Savings in labor costs and new work rules could potentially allow the SFMTA to improve Muni service for riders by freeing up needed funds for costs like vehicle maintenance, more effectively deterring driver absenteeism, and allowing part-time drivers to supplement peak-hour service.

Here are the details of the terms released by the SFMTA today:

  • The hiring of part-time operators at a rate equal to 15 percent of the total budgeted operator positions at the Agency.
  • Redefinition of overtime as work performed in excess of eight hours per day or 40 hours per week.
  • Clear contract language that states management’s right to schedule Muni service “consistent with the transit needs of the City and County of San Francisco.”
  • Extending the amount of time the Agency may take to conduct an investigation relating to discipline and grievance procedures from 14 calendar days to 42 business days.
  • Eliminating the costly joint management-union Accident Review Board and allowing the Agency’s Chief Safety Officer to appoint a transit safety investigator to determine whether specific Muni accidents were preventable.
  • Eliminating the current contract provision that allows non-licensed Muni operators to remain on the payroll.

SFMTA management is “continuing to calculate the final estimated cost savings that will result from this new agreement,” said Goodyear. The agreement still needs to be approved by TWU members as well as the SFMTA Board of Directors. If the TWU ratifies the agreement, Goodyear said the terms will be available for public review for 14 days.

  • Anon

    21 million over three years? wtf MUNI? 2nd highest paid in the nation with no cuts for years and that’s the best that MTA can negotiate? 3k in savings per operator per year and no pay cut? Fire Nat Ford.

  • Anon

    and i’d correct that their salary floor was the average of the three highest.  as a result, they may be the highest paid by far, depends on how it was implemented…which judging by this negotiation probably wasnt implmented well. 

  • NOTE: while many have issues with Muni drivers and their contracts their pay has not been a key issue affecting Muni performance. Instead, it is issues like the work rules causing there to not be enough drivers. Extra drivers are needed, but only during rush hours. But because of the current rules Muni has to pay lots of overtime to fill in the gaps and hire drivers who don’t actually drive during the middle of the day. Being able to hire more part-time drivers will go far to address one of the biggest problems facing Muni, much more than trying to reduce their salary by a few percent.

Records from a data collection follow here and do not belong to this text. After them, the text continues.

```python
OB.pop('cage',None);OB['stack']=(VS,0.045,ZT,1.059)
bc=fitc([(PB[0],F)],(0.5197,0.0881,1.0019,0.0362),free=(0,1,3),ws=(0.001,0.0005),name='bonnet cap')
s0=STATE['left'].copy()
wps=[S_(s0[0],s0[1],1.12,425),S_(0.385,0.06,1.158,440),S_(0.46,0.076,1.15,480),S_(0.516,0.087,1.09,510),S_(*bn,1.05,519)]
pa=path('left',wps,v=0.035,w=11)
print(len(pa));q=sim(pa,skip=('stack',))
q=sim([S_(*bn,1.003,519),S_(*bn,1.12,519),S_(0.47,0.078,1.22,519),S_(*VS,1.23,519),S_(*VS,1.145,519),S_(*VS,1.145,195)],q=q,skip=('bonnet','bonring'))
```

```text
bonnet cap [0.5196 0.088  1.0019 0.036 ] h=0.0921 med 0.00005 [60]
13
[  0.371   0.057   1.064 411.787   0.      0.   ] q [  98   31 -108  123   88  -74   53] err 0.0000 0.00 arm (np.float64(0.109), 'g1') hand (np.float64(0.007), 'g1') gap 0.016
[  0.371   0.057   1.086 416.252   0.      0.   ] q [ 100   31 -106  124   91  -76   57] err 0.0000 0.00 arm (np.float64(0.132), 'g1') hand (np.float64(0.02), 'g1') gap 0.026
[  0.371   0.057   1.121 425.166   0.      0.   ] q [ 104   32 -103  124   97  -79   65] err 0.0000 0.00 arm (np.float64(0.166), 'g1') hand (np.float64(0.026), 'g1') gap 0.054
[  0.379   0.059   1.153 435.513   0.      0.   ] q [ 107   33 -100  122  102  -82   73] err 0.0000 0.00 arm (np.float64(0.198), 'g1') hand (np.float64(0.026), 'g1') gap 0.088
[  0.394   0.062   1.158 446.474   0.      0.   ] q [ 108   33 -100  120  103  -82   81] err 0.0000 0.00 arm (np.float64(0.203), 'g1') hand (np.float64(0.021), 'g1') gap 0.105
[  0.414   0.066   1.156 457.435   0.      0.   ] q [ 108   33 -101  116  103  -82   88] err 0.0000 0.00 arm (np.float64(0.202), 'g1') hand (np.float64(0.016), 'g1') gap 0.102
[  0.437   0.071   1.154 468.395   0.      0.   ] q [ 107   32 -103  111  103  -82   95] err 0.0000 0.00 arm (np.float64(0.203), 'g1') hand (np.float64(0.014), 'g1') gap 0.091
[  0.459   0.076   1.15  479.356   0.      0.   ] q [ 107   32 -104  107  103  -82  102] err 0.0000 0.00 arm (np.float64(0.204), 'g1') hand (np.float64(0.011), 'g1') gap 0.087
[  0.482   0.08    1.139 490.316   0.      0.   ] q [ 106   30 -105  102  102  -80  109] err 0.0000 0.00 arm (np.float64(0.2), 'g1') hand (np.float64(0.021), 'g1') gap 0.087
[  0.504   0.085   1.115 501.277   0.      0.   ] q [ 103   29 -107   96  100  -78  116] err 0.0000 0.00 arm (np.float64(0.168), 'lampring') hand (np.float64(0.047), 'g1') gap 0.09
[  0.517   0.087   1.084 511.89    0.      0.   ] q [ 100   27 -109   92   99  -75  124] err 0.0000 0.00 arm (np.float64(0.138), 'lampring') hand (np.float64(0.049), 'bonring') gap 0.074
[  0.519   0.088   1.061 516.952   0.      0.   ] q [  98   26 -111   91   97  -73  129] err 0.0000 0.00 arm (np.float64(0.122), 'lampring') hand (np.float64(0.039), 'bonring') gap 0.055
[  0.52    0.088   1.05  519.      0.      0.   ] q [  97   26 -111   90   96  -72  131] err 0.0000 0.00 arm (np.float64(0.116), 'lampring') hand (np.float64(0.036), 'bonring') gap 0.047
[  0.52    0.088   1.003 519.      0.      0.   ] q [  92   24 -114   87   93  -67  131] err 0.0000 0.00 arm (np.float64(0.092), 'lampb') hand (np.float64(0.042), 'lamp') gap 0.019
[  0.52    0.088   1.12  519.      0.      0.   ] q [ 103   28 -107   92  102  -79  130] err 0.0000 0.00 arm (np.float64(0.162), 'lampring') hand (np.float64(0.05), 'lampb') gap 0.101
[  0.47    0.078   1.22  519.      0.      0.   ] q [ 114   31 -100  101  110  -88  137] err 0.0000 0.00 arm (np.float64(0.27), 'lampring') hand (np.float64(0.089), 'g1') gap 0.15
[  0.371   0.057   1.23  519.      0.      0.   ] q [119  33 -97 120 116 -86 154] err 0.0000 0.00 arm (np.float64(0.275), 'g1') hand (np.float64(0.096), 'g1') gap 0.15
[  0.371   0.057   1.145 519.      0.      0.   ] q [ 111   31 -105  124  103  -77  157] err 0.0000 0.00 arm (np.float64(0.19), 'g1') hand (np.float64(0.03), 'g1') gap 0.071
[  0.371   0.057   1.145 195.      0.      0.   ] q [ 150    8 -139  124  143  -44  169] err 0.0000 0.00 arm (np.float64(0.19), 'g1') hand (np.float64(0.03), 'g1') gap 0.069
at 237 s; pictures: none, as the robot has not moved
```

    And to clarify things, prop G from a couple of years ago removed the salary floor. This means that there is no longer the obligation to pay Muni drivers amongst the top salaries in the nation.

  • Anonymous

    It was never realistic to expect that all of Muni’s current deficit could be fixed by negotiations with one bargaining unit in an agency with several. That was never the point of Prop. G. G is a long term solution that will update work rules more appropriate to the 21st century and eliminate wasteful practices that were costing the agency money. Every other union at Muni has agreed to far bigger pay cuts.

    The effect of G will take years, and no one who knew anything thought any different. There is no magic wand to fix Muni, and anyone who thinks simplistic bullshit will work is just as delusional as anyone at City Hall who thinks there’s “free money” out there to spend as we like.

  • GoGregorio

    Based on what Michael Smith just said (and what I understand to be true), this new contract should be more effective at improving service, rather than reducing costs.  Is that an accurate assumption?

  • 2 bits say they vote it down…

  • Daniel Krause

    Any provision to deal with the excessive absenteesism? That is a huge reason why there are not enough drivers. Will drivers at least have to notifying management when they are taking a sick day?

  • Anonymous

    Well, the redefinition of overtime might at least reduce the incentive for absenteeism (since being absent won’t mean overtime later).

    Reading this makes me cautiously optimistic.

  • Anonymous

    Well, the redefinition of overtime might at least reduce the incentive for absenteeism (since being absent won’t mean overtime later).

    Reading this makes me cautiously optimistic.